I realized I have some kind of rewritable memory in my head, today. New bits of information can sometimes replace old ones. That's contrary to everything I know about neurology--which may not be a whole lot. But anyway:

My old insurance company wanted to verify that I was me over the phone. I needed to get a refund check for the money they billed me after I cancelled. They asked for my name, birthdate, email, and home address all at once. A rattled them off one at a time until I got to my address. Then I was like... uh, well it's not the same anymore. So he says "okay, just give me your old address. That's what we have here." Me: "um. I'm sorry, I can't remember it." Him: "How long has it been since you moved?" Me: "Almost 3 months. I already updated my address in my mind, the old one is gone. Sorry." Actually, after he gave me a hint... what it started with, I was able to recall it. But it's still interesting to think that maybe brains are somewhat rewritable--in other words, that you can have a bin where a piece of dynamic information is stored, and that information can be overwritten. Like maybe, that's how we know what day of the week it is or what year it is... hmmm. Then again, I could just be a freak.
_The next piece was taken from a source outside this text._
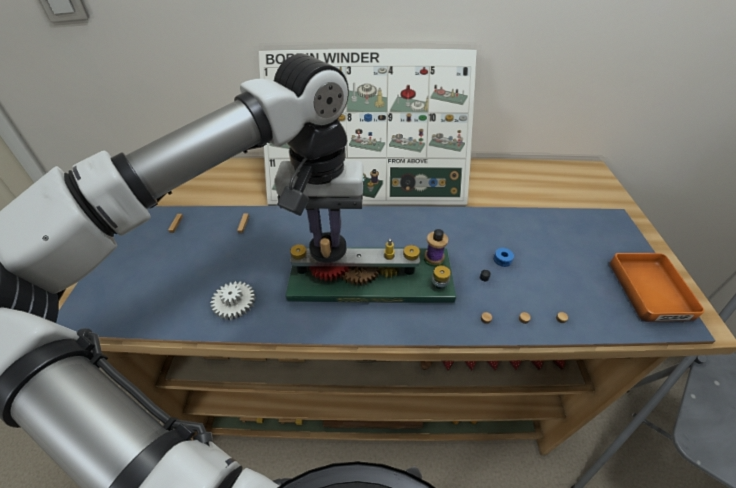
On another note... I did the whole DMV thing today. I played it smart and got there at 8am, only had to wait for about 3 people. The only thing that pissed me off about the whole thing was, they marked one of my answers wrong on the driving test which I don't agree with. Apparently, they either don't understand basic logic, or they think that it's okay to go through a red light as long as you stop first.

Comments

( 12 comments — Leave a comment )
troyworks
Nov. 15th, 2003 11:46 pm (UTC)
makes sense though, we've had to move locations for a long period of time (was it the big oak tree and turn left, or the pine tree and turn right to get to food:shelter:water:sex:etc) The memories aren't gone -you were still able to recall the old address when given a snippet of it-it's just that the priming mechanism has shifted to trigger the one most used as it should. Imagine a scenario when your trying to run and get water/fire, if you got confused between home last night one or home tonight if your nomadic) you wouldn't survive very long

*blinking* red light you stop and go. Solid red lights can act as a stop sign (if the traffic signal isn't workign) =proceed only when safe,
spoonless
Nov. 16th, 2003 11:38 am (UTC)

makes sense though, we've had to move locations for a long period of time (was it the big oak tree and turn left, or the pine tree and turn right to get to food:shelter:water:sex:etc) The memories aren't gone -you were still able to recall the old address when given a snippet of it-it's just that the priming mechanism has shifted to trigger the one most used as it should. Imagine a scenario when your trying to run and get water/fire, if you got confused between home last night one or home tonight if your nomadic) you wouldn't survive very long

Yeah, very good point. I think it's not that the actual information is really overwritten, it's more like a pointer to it is lost or redirected. Gee... makes me wonder if we have garbage collection to clean up the lost bits later. Maybe given enough time :)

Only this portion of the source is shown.